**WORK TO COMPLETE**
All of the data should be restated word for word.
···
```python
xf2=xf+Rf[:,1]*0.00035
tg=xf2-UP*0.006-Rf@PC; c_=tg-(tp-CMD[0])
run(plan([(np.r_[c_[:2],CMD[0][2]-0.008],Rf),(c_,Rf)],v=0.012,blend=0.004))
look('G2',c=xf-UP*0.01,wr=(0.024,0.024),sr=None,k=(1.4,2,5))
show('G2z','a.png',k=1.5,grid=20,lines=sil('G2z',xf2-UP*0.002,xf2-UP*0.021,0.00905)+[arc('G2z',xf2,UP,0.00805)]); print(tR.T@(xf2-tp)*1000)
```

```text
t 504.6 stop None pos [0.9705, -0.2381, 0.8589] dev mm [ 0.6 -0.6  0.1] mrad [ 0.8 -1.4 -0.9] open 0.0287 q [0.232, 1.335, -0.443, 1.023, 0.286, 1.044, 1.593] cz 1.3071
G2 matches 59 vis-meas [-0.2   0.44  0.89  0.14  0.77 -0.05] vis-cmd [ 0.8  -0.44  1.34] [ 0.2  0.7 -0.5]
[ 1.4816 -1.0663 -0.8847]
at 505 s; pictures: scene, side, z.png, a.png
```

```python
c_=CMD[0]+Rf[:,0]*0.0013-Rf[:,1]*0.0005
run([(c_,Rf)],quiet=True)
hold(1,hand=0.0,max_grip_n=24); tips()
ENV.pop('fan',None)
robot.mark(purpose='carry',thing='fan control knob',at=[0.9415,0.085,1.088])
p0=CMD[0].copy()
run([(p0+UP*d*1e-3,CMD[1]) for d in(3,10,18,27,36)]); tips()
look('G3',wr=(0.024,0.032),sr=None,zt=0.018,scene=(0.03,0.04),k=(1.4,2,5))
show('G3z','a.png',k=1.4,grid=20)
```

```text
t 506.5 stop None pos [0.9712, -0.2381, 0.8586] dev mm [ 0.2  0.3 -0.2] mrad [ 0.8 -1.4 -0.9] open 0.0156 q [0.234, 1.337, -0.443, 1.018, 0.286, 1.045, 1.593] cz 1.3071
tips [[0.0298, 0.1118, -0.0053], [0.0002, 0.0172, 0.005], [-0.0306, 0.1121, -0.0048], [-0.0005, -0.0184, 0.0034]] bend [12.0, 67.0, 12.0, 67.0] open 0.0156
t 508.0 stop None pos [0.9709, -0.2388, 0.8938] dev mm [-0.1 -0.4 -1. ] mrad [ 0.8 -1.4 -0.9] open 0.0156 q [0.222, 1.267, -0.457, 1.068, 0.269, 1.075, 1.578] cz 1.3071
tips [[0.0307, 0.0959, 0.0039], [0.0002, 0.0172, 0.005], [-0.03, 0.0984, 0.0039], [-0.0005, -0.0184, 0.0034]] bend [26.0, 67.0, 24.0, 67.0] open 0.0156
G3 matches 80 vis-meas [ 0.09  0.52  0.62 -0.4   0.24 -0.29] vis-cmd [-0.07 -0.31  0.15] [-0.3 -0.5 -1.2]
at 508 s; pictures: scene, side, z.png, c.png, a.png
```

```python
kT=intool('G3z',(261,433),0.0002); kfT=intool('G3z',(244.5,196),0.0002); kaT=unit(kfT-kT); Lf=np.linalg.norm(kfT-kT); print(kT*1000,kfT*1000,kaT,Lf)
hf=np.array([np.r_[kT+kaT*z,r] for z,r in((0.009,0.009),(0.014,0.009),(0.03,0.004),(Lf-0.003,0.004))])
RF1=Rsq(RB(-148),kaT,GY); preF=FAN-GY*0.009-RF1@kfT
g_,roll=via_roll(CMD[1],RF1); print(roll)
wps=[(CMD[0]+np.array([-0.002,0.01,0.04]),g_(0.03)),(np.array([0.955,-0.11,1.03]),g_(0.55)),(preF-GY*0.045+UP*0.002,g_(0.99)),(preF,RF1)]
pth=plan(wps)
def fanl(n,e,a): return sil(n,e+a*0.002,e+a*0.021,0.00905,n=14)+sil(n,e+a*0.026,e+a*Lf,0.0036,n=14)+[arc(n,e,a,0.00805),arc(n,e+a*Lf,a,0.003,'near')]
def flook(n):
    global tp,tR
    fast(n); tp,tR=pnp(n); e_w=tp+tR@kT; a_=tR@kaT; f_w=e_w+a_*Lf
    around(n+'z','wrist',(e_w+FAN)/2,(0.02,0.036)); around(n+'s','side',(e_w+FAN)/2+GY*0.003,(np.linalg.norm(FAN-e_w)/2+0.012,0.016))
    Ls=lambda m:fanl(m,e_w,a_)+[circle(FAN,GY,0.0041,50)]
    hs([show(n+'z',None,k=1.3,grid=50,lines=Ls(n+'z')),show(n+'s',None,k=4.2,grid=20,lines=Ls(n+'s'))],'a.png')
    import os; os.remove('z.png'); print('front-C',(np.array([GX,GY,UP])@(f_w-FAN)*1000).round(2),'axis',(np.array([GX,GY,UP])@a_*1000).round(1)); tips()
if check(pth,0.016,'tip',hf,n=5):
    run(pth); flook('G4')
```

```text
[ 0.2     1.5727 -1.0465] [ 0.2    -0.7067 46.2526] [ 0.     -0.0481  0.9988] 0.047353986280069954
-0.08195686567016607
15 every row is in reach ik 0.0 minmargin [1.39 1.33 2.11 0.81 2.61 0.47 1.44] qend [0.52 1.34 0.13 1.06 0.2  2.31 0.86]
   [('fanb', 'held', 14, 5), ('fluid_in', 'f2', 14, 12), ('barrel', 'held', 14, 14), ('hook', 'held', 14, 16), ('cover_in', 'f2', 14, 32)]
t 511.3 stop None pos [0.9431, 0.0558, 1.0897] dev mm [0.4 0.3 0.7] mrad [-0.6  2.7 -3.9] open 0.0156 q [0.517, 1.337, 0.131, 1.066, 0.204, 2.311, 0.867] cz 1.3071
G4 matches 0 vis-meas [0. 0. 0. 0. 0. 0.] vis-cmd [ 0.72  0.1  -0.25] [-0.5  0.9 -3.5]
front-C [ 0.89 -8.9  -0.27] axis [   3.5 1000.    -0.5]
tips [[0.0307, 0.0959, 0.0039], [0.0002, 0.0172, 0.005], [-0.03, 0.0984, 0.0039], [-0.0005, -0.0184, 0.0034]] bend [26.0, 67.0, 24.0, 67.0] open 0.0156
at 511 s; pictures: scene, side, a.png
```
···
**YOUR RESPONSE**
```python
xf2=xf+Rf[:,1]*0.00035
tg=xf2-UP*0.006-Rf@PC; c_=tg-(tp-CMD[0])
run(plan([(np.r_[c_[:2],CMD[0][2]-0.008],Rf),(c_,Rf)],v=0.012,blend=0.004))
look('G2',c=xf-UP*0.01,wr=(0.024,0.024),sr=None,k=(1.4,2,5))
show('G2z','a.png',k=1.5,grid=20,lines=sil('G2z',xf2-UP*0.002,xf2-UP*0.021,0.00905)+[arc('G2z',xf2,UP,0.00805)]); print(tR.T@(xf2-tp)*1000)
```

```text
t 504.6 stop None pos [0.9705, -0.2381, 0.8589] dev mm [ 0.6 -0.6  0.1] mrad [ 0.8 -1.4 -0.9] open 0.0287 q [0.232, 1.335, -0.443, 1.023, 0.286, 1.044, 1.593] cz 1.3071
G2 matches 59 vis-meas [-0.2   0.44  0.89  0.14  0.77 -0.05] vis-cmd [ 0.8  -0.44  1.34] [ 0.2  0.7 -0.5]
[ 1.4816 -1.0663 -0.8847]
at 505 s; pictures: scene, side, z.png, a.png
```

```python
c_=CMD[0]+Rf[:,0]*0.0013-Rf[:,1]*0.0005
run([(c_,Rf)],quiet=True)
hold(1,hand=0.0,max_grip_n=24); tips()
ENV.pop('fan',None)
robot.mark(purpose='carry',thing='fan control knob',at=[0.9415,0.085,1.088])
p0=CMD[0].copy()
run([(p0+UP*d*1e-3,CMD[1]) for d in(3,10,18,27,36)]); tips()
look('G3',wr=(0.024,0.032),sr=None,zt=0.018,scene=(0.03,0.04),k=(1.4,2,5))
show('G3z','a.png',k=1.4,grid=20)
```

```text
t 506.5 stop None pos [0.9712, -0.2381, 0.8586] dev mm [ 0.2  0.3 -0.2] mrad [ 0.8 -1.4 -0.9] open 0.0156 q [0.234, 1.337, -0.443, 1.018, 0.286, 1.045, 1.593] cz 1.3071
tips [[0.0298, 0.1118, -0.0053], [0.0002, 0.0172, 0.005], [-0.0306, 0.1121, -0.0048], [-0.0005, -0.0184, 0.0034]] bend [12.0, 67.0, 12.0, 67.0] open 0.0156
t 508.0 stop None pos [0.9709, -0.2388, 0.8938] dev mm [-0.1 -0.4 -1. ] mrad [ 0.8 -1.4 -0.9] open 0.0156 q [0.222, 1.267, -0.457, 1.068, 0.269, 1.075, 1.578] cz 1.3071
tips [[0.0307, 0.0959, 0.0039], [0.0002, 0.0172, 0.005], [-0.03, 0.0984, 0.0039], [-0.0005, -0.0184, 0.0034]] bend [26.0, 67.0, 24.0, 67.0] open 0.0156
G3 matches 80 vis-meas [ 0.09  0.52  0.62 -0.4   0.24 -0.29] vis-cmd [-0.07 -0.31  0.15] [-0.3 -0.5 -1.2]
at 508 s; pictures: scene, side, z.png, c.png, a.png
```

```python
kT=intool('G3z',(261,433),0.0002); kfT=intool('G3z',(244.5,196),0.0002); kaT=unit(kfT-kT); Lf=np.linalg.norm(kfT-kT); print(kT*1000,kfT*1000,kaT,Lf)
hf=np.array([np.r_[kT+kaT*z,r] for z,r in((0.009,0.009),(0.014,0.009),(0.03,0.004),(Lf-0.003,0.004))])
RF1=Rsq(RB(-148),kaT,GY); preF=FAN-GY*0.009-RF1@kfT
g_,roll=via_roll(CMD[1],RF1); print(roll)
wps=[(CMD[0]+np.array([-0.002,0.01,0.04]),g_(0.03)),(np.array([0.955,-0.11,1.03]),g_(0.55)),(preF-GY*0.045+UP*0.002,g_(0.99)),(preF,RF1)]
pth=plan(wps)
def fanl(n,e,a): return sil(n,e+a*0.002,e+a*0.021,0.00905,n=14)+sil(n,e+a*0.026,e+a*Lf,0.0036,n=14)+[arc(n,e,a,0.00805),arc(n,e+a*Lf,a,0.003,'near')]
def flook(n):
    global tp,tR
    fast(n); tp,tR=pnp(n); e_w=tp+tR@kT; a_=tR@kaT; f_w=e_w+a_*Lf
    around(n+'z','wrist',(e_w+FAN)/2,(0.02,0.036)); around(n+'s','side',(e_w+FAN)/2+GY*0.003,(np.linalg.norm(FAN-e_w)/2+0.012,0.016))
    Ls=lambda m:fanl(m,e_w,a_)+[circle(FAN,GY,0.0041,50)]
    hs([show(n+'z',None,k=1.3,grid=50,lines=Ls(n+'z')),show(n+'s',None,k=4.2,grid=20,lines=Ls(n+'s'))],'a.png')
    import os; os.remove('z.png'); print('front-C',(np.array([GX,GY,UP])@(f_w-FAN)*1000).round(2),'axis',(np.array([GX,GY,UP])@a_*1000).round(1)); tips()
if check(pth,0.016,'tip',hf,n=5):
    run(pth); flook('G4')
```

```text
[ 0.2     1.5727 -1.0465] [ 0.2    -0.7067 46.2526] [ 0.     -0.0481  0.9988] 0.047353986280069954
-0.08195686567016607
15 every row is in reach ik 0.0 minmargin [1.39 1.33 2.11 0.81 2.61 0.47 1.44] qend [0.52 1.34 0.13 1.06 0.2  2.31 0.86]
   [('fanb', 'held', 14, 5), ('fluid_in', 'f2', 14, 12), ('barrel', 'held', 14, 14), ('hook', 'held', 14, 16), ('cover_in', 'f2', 14, 32)]
t 511.3 stop None pos [0.9431, 0.0558, 1.0897] dev mm [0.4 0.3 0.7] mrad [-0.6  2.7 -3.9] open 0.0156 q [0.517, 1.337, 0.131, 1.066, 0.204, 2.311, 0.867] cz 1.3071
G4 matches 0 vis-meas [0. 0. 0. 0. 0. 0.] vis-cmd [ 0.72  0.1  -0.25] [-0.5  0.9 -3.5]
front-C [ 0.89 -8.9  -0.27] axis [   3.5 1000.    -0.5]
tips [[0.0307, 0.0959, 0.0039], [0.0002, 0.0172, 0.005], [-0.03, 0.0984, 0.0039], [-0.0005, -0.0184, 0.0034]] bend [26.0, 67.0, 24.0, 67.0] open 0.0156
at 511 s; pictures: scene, side, a.png
```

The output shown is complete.